By Ralph A. Capone, M.D. and Julie Grimstad
Conscientious objection, when exercised by healthcare practitioners, is a refusal to provide a legal “medical service” (such as abortion or assisted suicide) that conflicts with their deeply held religious or moral convictions.
Calls to Exclude Conscientious Objectors from Medical Practice
On February 6, 2015, the Supreme Court of Canada struck down the federal law prohibiting assisted suicide and euthanasia. Subsequently, Canadian lawmakers passed legislation to permit “medical assistance in dying,” the euphemism assisted suicide advocates employ to avoid the word “suicide.” The law went into effect in June 2016. Many healthcare practitioners, exercising their conscience rights, have refused to participate.

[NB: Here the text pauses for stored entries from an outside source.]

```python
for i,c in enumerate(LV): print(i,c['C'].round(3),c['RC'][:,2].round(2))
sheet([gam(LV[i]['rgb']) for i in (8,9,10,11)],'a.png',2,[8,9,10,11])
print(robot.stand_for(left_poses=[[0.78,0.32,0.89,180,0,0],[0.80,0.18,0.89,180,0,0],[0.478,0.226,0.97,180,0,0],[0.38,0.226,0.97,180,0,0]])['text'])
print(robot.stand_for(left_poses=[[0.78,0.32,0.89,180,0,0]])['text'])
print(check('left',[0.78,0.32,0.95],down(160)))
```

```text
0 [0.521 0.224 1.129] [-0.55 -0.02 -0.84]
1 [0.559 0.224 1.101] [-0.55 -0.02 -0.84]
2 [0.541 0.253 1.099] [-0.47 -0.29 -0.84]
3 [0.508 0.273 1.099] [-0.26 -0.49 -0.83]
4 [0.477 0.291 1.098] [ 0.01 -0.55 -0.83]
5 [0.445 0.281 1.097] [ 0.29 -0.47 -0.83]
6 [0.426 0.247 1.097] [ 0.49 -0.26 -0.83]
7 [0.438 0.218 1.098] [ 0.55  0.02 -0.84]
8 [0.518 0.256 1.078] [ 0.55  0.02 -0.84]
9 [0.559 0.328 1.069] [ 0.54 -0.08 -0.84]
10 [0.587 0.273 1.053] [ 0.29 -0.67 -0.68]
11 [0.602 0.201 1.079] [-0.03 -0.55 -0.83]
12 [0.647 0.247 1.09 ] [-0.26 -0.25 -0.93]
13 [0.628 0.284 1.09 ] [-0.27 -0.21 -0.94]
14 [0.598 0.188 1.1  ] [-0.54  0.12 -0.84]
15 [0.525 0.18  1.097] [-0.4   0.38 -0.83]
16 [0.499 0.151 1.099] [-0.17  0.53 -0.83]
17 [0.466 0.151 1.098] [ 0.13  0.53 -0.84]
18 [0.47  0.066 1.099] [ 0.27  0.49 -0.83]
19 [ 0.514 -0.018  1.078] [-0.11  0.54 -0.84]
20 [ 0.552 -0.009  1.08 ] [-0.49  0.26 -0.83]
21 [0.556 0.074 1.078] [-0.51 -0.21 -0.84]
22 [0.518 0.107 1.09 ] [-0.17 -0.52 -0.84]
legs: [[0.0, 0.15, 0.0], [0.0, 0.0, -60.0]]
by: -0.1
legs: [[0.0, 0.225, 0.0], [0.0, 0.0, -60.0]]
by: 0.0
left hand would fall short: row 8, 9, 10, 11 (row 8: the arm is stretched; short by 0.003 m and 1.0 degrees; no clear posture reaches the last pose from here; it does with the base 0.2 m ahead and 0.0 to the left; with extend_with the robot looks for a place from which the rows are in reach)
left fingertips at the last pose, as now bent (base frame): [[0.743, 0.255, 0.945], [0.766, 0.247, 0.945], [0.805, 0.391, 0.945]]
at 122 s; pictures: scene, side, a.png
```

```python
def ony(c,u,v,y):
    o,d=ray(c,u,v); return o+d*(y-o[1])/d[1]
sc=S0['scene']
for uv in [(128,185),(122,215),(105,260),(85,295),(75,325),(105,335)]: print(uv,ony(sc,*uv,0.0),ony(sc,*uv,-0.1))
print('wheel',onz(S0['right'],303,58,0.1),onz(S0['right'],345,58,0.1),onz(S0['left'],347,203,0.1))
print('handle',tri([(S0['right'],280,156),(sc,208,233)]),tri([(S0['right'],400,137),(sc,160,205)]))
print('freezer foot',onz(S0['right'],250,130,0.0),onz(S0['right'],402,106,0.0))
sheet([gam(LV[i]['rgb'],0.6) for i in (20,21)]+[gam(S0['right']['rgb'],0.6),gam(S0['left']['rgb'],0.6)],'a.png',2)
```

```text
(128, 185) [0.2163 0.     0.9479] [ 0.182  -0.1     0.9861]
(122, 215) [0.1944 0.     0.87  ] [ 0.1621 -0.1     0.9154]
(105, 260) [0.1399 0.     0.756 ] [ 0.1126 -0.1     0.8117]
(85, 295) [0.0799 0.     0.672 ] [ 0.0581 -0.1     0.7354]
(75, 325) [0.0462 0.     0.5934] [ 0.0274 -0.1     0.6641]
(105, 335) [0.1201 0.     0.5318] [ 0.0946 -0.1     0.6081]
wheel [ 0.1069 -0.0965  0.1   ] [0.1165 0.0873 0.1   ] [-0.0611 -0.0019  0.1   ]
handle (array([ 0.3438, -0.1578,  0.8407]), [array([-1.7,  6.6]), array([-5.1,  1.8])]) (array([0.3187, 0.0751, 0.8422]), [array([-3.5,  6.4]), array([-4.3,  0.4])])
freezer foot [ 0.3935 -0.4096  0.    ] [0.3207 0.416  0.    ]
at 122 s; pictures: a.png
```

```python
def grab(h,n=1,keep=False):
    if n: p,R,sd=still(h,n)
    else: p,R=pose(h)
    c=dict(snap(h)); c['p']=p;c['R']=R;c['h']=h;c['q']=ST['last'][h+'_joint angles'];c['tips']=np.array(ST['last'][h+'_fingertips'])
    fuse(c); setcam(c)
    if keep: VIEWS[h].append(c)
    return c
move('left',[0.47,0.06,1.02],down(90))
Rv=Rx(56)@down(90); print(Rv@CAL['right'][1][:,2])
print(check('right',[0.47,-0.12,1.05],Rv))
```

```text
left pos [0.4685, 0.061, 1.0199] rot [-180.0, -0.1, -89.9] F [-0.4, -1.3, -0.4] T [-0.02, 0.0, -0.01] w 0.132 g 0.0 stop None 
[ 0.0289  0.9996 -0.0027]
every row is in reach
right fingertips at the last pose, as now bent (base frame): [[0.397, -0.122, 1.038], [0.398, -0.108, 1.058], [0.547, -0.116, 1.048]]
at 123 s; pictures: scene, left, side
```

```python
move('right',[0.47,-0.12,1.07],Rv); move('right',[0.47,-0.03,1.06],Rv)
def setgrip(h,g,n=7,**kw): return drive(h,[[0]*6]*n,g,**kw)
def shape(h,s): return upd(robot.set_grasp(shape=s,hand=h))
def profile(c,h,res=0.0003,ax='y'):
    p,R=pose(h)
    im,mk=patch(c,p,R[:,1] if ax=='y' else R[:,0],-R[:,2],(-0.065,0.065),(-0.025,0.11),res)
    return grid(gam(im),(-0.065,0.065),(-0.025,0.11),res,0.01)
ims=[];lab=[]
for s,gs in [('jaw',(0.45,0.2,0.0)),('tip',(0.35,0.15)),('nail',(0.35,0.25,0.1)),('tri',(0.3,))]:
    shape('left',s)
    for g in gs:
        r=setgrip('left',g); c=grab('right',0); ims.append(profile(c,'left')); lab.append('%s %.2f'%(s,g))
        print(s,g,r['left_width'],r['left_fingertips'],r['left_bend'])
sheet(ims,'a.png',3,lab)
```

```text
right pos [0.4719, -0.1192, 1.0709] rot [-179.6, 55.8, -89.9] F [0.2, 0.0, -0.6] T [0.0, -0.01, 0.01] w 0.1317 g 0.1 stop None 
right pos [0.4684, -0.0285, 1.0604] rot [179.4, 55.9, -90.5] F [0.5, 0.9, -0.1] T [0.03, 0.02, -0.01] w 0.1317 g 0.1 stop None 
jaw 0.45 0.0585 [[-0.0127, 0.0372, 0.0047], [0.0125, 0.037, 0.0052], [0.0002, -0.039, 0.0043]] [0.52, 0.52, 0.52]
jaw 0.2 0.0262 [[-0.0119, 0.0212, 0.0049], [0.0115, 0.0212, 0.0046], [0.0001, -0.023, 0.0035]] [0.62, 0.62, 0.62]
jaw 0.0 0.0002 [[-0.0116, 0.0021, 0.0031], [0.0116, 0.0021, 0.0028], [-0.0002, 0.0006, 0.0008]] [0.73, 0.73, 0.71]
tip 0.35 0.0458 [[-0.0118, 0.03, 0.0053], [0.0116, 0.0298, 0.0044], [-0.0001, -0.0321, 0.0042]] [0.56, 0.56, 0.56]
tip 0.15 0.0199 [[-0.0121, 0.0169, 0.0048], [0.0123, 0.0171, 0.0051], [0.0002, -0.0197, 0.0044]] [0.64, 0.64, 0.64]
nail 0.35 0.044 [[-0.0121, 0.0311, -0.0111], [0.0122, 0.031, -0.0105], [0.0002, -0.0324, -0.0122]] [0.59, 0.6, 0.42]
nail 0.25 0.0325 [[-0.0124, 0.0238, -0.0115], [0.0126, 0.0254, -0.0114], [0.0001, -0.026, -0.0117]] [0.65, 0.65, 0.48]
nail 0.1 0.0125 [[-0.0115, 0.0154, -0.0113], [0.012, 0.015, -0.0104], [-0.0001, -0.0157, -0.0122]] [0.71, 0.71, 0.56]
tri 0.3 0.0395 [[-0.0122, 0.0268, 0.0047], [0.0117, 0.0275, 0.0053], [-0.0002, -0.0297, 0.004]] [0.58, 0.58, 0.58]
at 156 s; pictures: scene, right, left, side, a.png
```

The Journal of Medical Ethics, April 27, 2016, published an essay entitled “Why medical professionals have no moral claim to conscientious objection accommodation in liberal democracies.” It was written by Udo Schuklenk and Ricardo Smalling, colleagues at Queens University in Ontario, Canada. Schuklenk is a professor of philosophy at Queens, but more importantly, he is co-editor of Bioethics, one of the world’s leading journals in the field. Schuklenk and Smalling contend that “conscientious objection has no place in the practice of medicine.” Their abstract states, “We discuss common counterarguments to this view and reject all of them.”[i] In other words, there isn’t a single reason they would accept for a healthcare provider to follow the dictates of their conscience in their practice of medicine.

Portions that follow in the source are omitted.